Kathleen Schmitz-Hertzberg (nee Brookhouse) was born on Fourth Day, the sixteenth of Second Month in 1916. Her birth commenced a life of almost 103 years and one which made a difference in the lives of countless people who knew Kathleen or benefitted from one or more of the many aspects of the energy she devoted to Quaker service and concerns.

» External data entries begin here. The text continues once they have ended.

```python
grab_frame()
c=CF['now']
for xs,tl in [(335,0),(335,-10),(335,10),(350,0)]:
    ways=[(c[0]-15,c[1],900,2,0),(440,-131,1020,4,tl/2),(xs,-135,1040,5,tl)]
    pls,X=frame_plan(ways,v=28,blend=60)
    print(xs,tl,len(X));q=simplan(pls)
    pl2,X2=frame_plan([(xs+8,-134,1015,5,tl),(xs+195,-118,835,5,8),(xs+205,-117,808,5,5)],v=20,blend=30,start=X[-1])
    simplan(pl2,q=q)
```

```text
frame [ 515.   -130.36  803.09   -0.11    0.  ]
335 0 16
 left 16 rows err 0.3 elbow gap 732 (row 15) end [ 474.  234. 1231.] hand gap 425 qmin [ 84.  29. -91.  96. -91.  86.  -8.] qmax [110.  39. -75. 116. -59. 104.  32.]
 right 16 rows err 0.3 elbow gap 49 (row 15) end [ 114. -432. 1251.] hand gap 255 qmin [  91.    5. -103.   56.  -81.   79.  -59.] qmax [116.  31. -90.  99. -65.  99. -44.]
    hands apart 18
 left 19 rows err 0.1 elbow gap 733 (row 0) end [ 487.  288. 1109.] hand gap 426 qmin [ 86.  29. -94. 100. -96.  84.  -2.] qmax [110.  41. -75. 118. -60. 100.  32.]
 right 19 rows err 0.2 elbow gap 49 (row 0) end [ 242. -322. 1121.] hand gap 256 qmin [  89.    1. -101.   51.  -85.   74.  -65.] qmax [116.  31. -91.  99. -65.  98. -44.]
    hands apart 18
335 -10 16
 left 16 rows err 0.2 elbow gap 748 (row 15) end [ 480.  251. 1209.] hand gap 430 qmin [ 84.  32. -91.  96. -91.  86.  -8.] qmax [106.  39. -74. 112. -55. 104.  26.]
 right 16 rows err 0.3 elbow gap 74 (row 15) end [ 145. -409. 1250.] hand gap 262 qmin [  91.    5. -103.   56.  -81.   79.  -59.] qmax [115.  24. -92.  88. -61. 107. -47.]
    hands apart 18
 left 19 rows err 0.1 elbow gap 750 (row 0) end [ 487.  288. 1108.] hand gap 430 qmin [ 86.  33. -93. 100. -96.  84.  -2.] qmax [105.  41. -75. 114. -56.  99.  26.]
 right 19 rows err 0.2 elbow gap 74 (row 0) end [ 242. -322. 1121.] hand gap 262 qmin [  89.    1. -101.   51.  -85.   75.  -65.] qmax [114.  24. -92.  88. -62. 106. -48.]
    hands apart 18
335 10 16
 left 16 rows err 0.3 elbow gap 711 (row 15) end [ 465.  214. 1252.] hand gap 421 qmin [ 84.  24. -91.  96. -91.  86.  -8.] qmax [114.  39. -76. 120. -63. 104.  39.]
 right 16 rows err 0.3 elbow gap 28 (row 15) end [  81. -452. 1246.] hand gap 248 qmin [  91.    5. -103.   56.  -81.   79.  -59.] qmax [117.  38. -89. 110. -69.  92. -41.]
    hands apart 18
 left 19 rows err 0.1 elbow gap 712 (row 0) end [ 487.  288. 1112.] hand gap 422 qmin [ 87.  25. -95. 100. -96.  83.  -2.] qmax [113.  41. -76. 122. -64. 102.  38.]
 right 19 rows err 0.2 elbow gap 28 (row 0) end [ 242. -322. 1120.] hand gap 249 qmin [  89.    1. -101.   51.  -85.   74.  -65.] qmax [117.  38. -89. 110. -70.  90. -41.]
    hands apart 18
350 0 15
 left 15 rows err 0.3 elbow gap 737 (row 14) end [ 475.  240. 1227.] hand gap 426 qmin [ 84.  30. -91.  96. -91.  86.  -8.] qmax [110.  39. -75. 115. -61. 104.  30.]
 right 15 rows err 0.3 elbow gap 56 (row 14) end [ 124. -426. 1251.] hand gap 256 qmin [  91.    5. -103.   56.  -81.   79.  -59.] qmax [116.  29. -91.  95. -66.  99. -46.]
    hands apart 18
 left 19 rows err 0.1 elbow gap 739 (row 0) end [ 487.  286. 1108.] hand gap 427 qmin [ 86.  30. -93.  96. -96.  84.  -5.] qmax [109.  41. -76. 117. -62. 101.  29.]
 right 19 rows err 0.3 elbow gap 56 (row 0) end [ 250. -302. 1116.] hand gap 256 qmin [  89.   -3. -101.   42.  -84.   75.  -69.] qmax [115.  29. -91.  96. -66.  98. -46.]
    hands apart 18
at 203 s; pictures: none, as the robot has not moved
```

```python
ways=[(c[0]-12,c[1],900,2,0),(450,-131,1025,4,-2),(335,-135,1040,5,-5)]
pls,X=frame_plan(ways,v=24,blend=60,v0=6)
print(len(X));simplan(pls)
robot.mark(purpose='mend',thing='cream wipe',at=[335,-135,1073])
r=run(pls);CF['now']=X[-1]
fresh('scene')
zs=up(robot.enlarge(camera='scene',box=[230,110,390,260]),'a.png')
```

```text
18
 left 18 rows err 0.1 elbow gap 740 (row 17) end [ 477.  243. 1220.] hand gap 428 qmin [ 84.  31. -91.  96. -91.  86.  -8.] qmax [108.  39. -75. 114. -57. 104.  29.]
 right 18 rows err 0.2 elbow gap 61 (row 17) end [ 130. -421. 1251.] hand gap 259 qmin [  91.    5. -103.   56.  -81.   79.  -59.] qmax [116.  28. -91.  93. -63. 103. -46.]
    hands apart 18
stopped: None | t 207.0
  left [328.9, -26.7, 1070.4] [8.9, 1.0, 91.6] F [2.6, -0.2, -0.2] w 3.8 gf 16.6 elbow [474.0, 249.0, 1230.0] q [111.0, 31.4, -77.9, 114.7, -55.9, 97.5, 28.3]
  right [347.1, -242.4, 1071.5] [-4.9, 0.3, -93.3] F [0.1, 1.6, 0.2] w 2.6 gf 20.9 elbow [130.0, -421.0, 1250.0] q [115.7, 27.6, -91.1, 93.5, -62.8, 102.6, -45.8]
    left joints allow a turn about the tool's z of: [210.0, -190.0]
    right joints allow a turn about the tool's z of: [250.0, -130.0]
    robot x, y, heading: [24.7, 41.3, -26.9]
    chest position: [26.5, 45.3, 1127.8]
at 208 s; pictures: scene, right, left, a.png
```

Kathleen has been a member of Toronto Monthly meeting for many years. The following is summarized from information and excerpts taken from the announcement of her passing:

Kathleen became a convinced Friend at nineteen and joined Stafford Friends Meeting (now Stafford Quaker Meeting). She attended Woodbrooke College for two terms 1937-8. Kathleen travelled in Germany 1938-39 under the auspices of Friends. She attended Germany Yearly Meeting 1938 and visited German Quakers. She helped Jewish families escape from the Nazi regime. While in Germany she met a German medical student, Friedrich Schmitz-Hertzberg in Kassel. They became engaged to be married in 1939 and Fritz visited England. He had to return to Germany and WWII separated the two for ten years. Kathleen’s report of her time in Germany for Woodbrooke College has been printed in the Canadian Quaker History Journal: http://www.cfha.info/journal74ToC.pdf

During the war Kathleen worked on the Quaker Germany Emergency Committee, in the Friends Ambulance Unit during the blitz of London, the Quaker Friends War Victims Relief Committee finding homes for London evacuees, and through the British Home Office working as a social worker settling refugees, mainly German Jews in North Wales 1943 – 45. After the War she worked again at the Germany Desk in London 1945-47 with Fred Tritton and Richard Ullmann.

In May 1949 Fritz returned to Germany after nearly five years as a POW in Russia. The couple were reunited and married under the care of Stafford Friends’ Meeting. Fritz finished his medical studies in Germany. Their first child, Evelyn was born in 1950 in Kassel, Germany. The small family immigrated to Toronto, Canada in December 1951. Kathleen was offered a position working with Fred Haslam at Canadian Friends Service Committee, CFSC while Fritz got his Canadian medical qualifications. Fritz took up a position in Pickering, Ontario as a family physician. They had two more children, Andreas and Martin. They became active members of Toronto Monthly Meeting (TMM) and Canadian Yearly Meeting (CYM).

In the years following her migration Kathleen became familiar with the various elements of Quaker legacy passed down from the Orthodox, Hicksite and Conservative Yearly meetings which then existed in Canada. A particular concern that this legacy be preserved and appreciated arose in Kathleen when she learned of plans for the sale and dismantling of the historic Uxbridge Quaker meetinghouse. This event spurred Kathleen and fellow Toronto Monthly Meeting member Grace Pincoe to coalesce their concern and those of other like-minded Quakers and non-Quakers into the Canadian Friends Historical Association. Informal meetings were held, and in 1972 the first newsletter was circulated to a small but enthusiastic membership.

Kathleen devoted great effort to the early years of CFHA serving as Chair, publishing The Newsletter, writing and contributing articles during its first decades of activity.  The effort to preserve the Uxbridge Quaker meetinghouse initiated by Kathleen was successful. Kathleen fostered awareness of the precarious state of many other aspects of Canadian Quaker heritage. Thanks to Kathleen’s efforts and those she inspired, greater awareness and appreciation of this legacy has been achieved. CFHA has carried forward her vision and objectives. Its work stands as a tribute and testimony to her full and longstanding dedication. We remember Kathleen with gratitude.